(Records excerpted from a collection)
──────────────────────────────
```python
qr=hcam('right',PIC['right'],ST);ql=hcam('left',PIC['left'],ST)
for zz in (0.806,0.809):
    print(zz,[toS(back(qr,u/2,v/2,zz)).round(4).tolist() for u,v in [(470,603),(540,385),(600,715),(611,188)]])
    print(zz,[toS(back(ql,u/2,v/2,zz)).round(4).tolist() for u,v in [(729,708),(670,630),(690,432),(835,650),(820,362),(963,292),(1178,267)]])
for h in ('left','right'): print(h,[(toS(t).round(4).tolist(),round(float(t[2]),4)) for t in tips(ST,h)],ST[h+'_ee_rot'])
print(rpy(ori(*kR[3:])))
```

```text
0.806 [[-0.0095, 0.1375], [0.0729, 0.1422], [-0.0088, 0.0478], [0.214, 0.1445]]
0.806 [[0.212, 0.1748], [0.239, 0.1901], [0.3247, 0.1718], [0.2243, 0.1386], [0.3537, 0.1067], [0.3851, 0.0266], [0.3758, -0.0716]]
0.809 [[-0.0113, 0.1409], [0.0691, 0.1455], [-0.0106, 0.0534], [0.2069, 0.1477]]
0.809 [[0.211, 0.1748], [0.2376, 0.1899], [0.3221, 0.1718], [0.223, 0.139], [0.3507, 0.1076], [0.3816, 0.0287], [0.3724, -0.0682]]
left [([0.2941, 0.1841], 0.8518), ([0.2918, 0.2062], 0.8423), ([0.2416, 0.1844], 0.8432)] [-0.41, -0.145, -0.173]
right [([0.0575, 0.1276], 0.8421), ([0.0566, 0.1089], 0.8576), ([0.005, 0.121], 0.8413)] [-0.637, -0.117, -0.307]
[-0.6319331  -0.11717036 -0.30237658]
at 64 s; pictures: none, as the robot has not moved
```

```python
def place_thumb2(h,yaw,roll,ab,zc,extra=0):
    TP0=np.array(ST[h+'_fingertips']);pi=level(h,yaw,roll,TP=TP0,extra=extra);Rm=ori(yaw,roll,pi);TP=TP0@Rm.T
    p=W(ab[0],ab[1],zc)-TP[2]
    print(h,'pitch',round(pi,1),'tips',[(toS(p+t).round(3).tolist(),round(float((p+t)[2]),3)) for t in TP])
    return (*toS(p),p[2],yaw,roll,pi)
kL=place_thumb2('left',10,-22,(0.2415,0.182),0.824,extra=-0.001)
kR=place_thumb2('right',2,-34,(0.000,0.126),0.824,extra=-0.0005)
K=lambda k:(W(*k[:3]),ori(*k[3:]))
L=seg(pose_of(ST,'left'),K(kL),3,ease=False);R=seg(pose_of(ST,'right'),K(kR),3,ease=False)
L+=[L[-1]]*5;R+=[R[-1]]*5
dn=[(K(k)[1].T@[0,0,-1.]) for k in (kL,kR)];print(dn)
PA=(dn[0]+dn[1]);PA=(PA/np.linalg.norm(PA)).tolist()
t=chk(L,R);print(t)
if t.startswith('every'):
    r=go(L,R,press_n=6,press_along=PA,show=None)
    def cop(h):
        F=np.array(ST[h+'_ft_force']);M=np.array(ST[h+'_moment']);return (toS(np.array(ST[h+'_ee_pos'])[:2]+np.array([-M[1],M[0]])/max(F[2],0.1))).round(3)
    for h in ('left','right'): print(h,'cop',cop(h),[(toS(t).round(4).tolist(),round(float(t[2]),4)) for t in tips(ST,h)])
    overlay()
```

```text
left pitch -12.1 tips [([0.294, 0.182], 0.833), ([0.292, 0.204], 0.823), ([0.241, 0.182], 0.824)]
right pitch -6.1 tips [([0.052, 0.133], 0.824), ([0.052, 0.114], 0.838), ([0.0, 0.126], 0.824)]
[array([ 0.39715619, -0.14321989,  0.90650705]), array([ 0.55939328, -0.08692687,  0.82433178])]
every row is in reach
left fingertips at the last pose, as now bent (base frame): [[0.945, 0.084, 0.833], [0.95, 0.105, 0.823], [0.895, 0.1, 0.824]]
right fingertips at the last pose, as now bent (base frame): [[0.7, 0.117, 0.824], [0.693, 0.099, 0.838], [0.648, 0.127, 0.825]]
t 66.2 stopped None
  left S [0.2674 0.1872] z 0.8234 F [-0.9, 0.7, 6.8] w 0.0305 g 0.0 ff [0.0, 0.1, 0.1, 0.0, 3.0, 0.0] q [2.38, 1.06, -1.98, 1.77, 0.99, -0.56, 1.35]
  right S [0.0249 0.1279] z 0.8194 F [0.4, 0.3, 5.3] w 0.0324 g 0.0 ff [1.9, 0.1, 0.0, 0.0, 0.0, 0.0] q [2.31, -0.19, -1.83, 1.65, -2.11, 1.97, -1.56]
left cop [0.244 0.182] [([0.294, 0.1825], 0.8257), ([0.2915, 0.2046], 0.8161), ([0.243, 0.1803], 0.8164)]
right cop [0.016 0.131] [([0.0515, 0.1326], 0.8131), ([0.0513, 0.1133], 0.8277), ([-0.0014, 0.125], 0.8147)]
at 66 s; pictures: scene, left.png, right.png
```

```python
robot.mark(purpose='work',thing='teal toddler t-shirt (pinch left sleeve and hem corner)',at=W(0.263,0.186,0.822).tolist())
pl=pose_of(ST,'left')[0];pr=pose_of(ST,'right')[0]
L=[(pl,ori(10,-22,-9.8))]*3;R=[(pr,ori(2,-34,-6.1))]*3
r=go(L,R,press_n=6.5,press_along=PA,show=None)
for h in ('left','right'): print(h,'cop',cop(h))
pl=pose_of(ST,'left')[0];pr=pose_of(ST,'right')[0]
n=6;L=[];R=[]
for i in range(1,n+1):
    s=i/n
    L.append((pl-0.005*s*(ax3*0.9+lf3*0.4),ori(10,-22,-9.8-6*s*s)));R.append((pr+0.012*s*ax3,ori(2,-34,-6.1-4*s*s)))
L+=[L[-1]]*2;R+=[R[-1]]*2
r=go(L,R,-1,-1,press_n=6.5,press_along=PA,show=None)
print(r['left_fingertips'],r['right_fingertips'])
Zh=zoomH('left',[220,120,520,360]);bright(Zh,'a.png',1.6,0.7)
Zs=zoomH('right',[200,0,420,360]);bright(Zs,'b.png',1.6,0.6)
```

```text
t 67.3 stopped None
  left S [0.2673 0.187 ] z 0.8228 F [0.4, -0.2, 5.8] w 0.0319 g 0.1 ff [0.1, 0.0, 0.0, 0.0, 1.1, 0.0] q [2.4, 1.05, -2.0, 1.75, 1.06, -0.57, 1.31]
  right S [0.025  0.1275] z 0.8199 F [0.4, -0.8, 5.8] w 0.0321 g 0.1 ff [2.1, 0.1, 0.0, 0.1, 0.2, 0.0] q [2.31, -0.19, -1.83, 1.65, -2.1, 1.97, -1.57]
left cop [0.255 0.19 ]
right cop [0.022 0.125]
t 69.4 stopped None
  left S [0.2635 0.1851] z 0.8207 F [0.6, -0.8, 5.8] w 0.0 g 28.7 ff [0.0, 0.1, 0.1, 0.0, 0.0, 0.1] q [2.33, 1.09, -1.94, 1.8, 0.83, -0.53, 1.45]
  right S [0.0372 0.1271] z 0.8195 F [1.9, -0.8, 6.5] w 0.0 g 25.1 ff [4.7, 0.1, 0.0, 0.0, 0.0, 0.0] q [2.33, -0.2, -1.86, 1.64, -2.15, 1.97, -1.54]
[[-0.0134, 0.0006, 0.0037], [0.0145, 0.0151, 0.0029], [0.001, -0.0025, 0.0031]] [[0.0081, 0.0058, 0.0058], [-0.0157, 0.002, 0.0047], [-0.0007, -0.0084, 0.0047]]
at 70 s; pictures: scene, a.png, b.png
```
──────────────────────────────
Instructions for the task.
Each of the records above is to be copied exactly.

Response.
```python
qr=hcam('right',PIC['right'],ST);ql=hcam('left',PIC['left'],ST)
for zz in (0.806,0.809):
    print(zz,[toS(back(qr,u/2,v/2,zz)).round(4).tolist() for u,v in [(470,603),(540,385),(600,715),(611,188)]])
    print(zz,[toS(back(ql,u/2,v/2,zz)).round(4).tolist() for u,v in [(729,708),(670,630),(690,432),(835,650),(820,362),(963,292),(1178,267)]])
for h in ('left','right'): print(h,[(toS(t).round(4).tolist(),round(float(t[2]),4)) for t in tips(ST,h)],ST[h+'_ee_rot'])
print(rpy(ori(*kR[3:])))
```

```text
0.806 [[-0.0095, 0.1375], [0.0729, 0.1422], [-0.0088, 0.0478], [0.214, 0.1445]]
0.806 [[0.212, 0.1748], [0.239, 0.1901], [0.3247, 0.1718], [0.2243, 0.1386], [0.3537, 0.1067], [0.3851, 0.0266], [0.3758, -0.0716]]
0.809 [[-0.0113, 0.1409], [0.0691, 0.1455], [-0.0106, 0.0534], [0.2069, 0.1477]]
0.809 [[0.211, 0.1748], [0.2376, 0.1899], [0.3221, 0.1718], [0.223, 0.139], [0.3507, 0.1076], [0.3816, 0.0287], [0.3724, -0.0682]]
left [([0.2941, 0.1841], 0.8518), ([0.2918, 0.2062], 0.8423), ([0.2416, 0.1844], 0.8432)] [-0.41, -0.145, -0.173]
right [([0.0575, 0.1276], 0.8421), ([0.0566, 0.1089], 0.8576), ([0.005, 0.121], 0.8413)] [-0.637, -0.117, -0.307]
[-0.6319331  -0.11717036 -0.30237658]
at 64 s; pictures: none, as the robot has not moved
```

```python
def place_thumb2(h,yaw,roll,ab,zc,extra=0):
    TP0=np.array(ST[h+'_fingertips']);pi=level(h,yaw,roll,TP=TP0,extra=extra);Rm=ori(yaw,roll,pi);TP=TP0@Rm.T
    p=W(ab[0],ab[1],zc)-TP[2]
    print(h,'pitch',round(pi,1),'tips',[(toS(p+t).round(3).tolist(),round(float((p+t)[2]),3)) for t in TP])
    return (*toS(p),p[2],yaw,roll,pi)
kL=place_thumb2('left',10,-22,(0.2415,0.182),0.824,extra=-0.001)
kR=place_thumb2('right',2,-34,(0.000,0.126),0.824,extra=-0.0005)
K=lambda k:(W(*k[:3]),ori(*k[3:]))
L=seg(pose_of(ST,'left'),K(kL),3,ease=False);R=seg(pose_of(ST,'right'),K(kR),3,ease=False)
L+=[L[-1]]*5;R+=[R[-1]]*5
dn=[(K(k)[1].T@[0,0,-1.]) for k in (kL,kR)];print(dn)
PA=(dn[0]+dn[1]);PA=(PA/np.linalg.norm(PA)).tolist()
t=chk(L,R);print(t)
if t.startswith('every'):
    r=go(L,R,press_n=6,press_along=PA,show=None)
    def cop(h):
        F=np.array(ST[h+'_ft_force']);M=np.array(ST[h+'_moment']);return (toS(np.array(ST[h+'_ee_pos'])[:2]+np.array([-M[1],M[0]])/max(F[2],0.1))).round(3)
    for h in ('left','right'): print(h,'cop',cop(h),[(toS(t).round(4).tolist(),round(float(t[2]),4)) for t in tips(ST,h)])
    overlay()
```

```text
left pitch -12.1 tips [([0.294, 0.182], 0.833), ([0.292, 0.204], 0.823), ([0.241, 0.182], 0.824)]
right pitch -6.1 tips [([0.052, 0.133], 0.824), ([0.052, 0.114], 0.838), ([0.0, 0.126], 0.824)]
[array([ 0.39715619, -0.14321989,  0.90650705]), array([ 0.55939328, -0.08692687,  0.82433178])]
every row is in reach
left fingertips at the last pose, as now bent (base frame): [[0.945, 0.084, 0.833], [0.95, 0.105, 0.823], [0.895, 0.1, 0.824]]
right fingertips at the last pose, as now bent (base frame): [[0.7, 0.117, 0.824], [0.693, 0.099, 0.838], [0.648, 0.127, 0.825]]
t 66.2 stopped None
  left S [0.2674 0.1872] z 0.8234 F [-0.9, 0.7, 6.8] w 0.0305 g 0.0 ff [0.0, 0.1, 0.1, 0.0, 3.0, 0.0] q [2.38, 1.06, -1.98, 1.77, 0.99, -0.56, 1.35]
  right S [0.0249 0.1279] z 0.8194 F [0.4, 0.3, 5.3] w 0.0324 g 0.0 ff [1.9, 0.1, 0.0, 0.0, 0.0, 0.0] q [2.31, -0.19, -1.83, 1.65, -2.11, 1.97, -1.56]
left cop [0.244 0.182] [([0.294, 0.1825], 0.8257), ([0.2915, 0.2046], 0.8161), ([0.243, 0.1803], 0.8164)]
right cop [0.016 0.131] [([0.0515, 0.1326], 0.8131), ([0.0513, 0.1133], 0.8277), ([-0.0014, 0.125], 0.8147)]
at 66 s; pictures: scene, left.png, right.png
```

```python
robot.mark(purpose='work',thing='teal toddler t-shirt (pinch left sleeve and hem corner)',at=W(0.263,0.186,0.822).tolist())
pl=pose_of(ST,'left')[0];pr=pose_of(ST,'right')[0]
L=[(pl,ori(10,-22,-9.8))]*3;R=[(pr,ori(2,-34,-6.1))]*3
r=go(L,R,press_n=6.5,press_along=PA,show=None)
for h in ('left','right'): print(h,'cop',cop(h))
pl=pose_of(ST,'left')[0];pr=pose_of(ST,'right')[0]
n=6;L=[];R=[]
for i in range(1,n+1):
    s=i/n
    L.append((pl-0.005*s*(ax3*0.9+lf3*0.4),ori(10,-22,-9.8-6*s*s)));R.append((pr+0.012*s*ax3,ori(2,-34,-6.1-4*s*s)))
L+=[L[-1]]*2;R+=[R[-1]]*2
r=go(L,R,-1,-1,press_n=6.5,press_along=PA,show=None)
print(r['left_fingertips'],r['right_fingertips'])
Zh=zoomH('left',[220,120,520,360]);bright(Zh,'a.png',1.6,0.7)
Zs=zoomH('right',[200,0,420,360]);bright(Zs,'b.png',1.6,0.6)
```

```text
t 67.3 stopped None
  left S [0.2673 0.187 ] z 0.8228 F [0.4, -0.2, 5.8] w 0.0319 g 0.1 ff [0.1, 0.0, 0.0, 0.0, 1.1, 0.0] q [2.4, 1.05, -2.0, 1.75, 1.06, -0.57, 1.31]
  right S [0.025  0.1275] z 0.8199 F [0.4, -0.8, 5.8] w 0.0321 g 0.1 ff [2.1, 0.1, 0.0, 0.1, 0.2, 0.0] q [2.31, -0.19, -1.83, 1.65, -2.1, 1.97, -1.57]
left cop [0.255 0.19 ]
right cop [0.022 0.125]
t 69.4 stopped None
  left S [0.2635 0.1851] z 0.8207 F [0.6, -0.8, 5.8] w 0.0 g 28.7 ff [0.0, 0.1, 0.1, 0.0, 0.0, 0.1] q [2.33, 1.09, -1.94, 1.8, 0.83, -0.53, 1.45]
  right S [0.0372 0.1271] z 0.8195 F [1.9, -0.8, 6.5] w 0.0 g 25.1 ff [4.7, 0.1, 0.0, 0.0, 0.0, 0.0] q [2.33, -0.2, -1.86, 1.64, -2.15, 1.97, -1.54]
[[-0.0134, 0.0006, 0.0037], [0.0145, 0.0151, 0.0029], [0.001, -0.0025, 0.0031]] [[0.0081, 0.0058, 0.0058], [-0.0157, 0.002, 0.0047], [-0.0007, -0.0084, 0.0047]]
at 70 s; pictures: scene, a.png, b.png
```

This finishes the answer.